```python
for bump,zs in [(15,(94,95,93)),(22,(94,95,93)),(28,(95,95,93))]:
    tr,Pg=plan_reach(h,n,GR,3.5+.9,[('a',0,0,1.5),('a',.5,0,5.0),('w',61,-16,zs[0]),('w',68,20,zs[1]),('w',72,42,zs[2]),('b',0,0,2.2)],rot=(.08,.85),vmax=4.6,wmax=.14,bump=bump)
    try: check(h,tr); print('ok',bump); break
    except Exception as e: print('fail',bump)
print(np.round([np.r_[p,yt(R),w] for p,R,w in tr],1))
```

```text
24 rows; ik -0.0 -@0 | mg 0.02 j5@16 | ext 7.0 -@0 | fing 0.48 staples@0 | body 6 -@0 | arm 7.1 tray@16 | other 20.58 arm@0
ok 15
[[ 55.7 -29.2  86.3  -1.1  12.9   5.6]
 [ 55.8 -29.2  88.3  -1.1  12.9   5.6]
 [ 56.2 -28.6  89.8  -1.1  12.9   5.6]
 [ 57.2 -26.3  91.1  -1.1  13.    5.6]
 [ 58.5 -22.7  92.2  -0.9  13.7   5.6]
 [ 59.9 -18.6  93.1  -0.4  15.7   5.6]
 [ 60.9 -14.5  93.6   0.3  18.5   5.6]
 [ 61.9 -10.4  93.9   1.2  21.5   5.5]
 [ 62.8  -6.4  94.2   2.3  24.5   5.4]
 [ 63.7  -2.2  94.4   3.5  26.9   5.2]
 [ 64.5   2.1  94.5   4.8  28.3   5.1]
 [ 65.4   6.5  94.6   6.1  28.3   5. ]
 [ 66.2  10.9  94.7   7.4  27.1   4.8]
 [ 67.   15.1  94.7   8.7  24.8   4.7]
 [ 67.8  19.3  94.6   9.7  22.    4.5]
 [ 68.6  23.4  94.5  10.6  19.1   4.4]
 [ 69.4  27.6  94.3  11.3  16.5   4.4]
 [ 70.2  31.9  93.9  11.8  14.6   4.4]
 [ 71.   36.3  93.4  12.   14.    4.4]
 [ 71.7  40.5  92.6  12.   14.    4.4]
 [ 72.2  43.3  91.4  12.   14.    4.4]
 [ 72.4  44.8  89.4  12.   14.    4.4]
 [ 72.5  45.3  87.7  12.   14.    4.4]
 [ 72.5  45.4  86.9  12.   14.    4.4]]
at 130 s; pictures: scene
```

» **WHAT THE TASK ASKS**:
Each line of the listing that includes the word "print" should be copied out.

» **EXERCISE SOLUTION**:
    try: check(h,tr); print('ok',bump); break
    except Exception as e: print('fail',bump)
print(np.round([np.r_[p,yt(R),w] for p,R,w in tr],1))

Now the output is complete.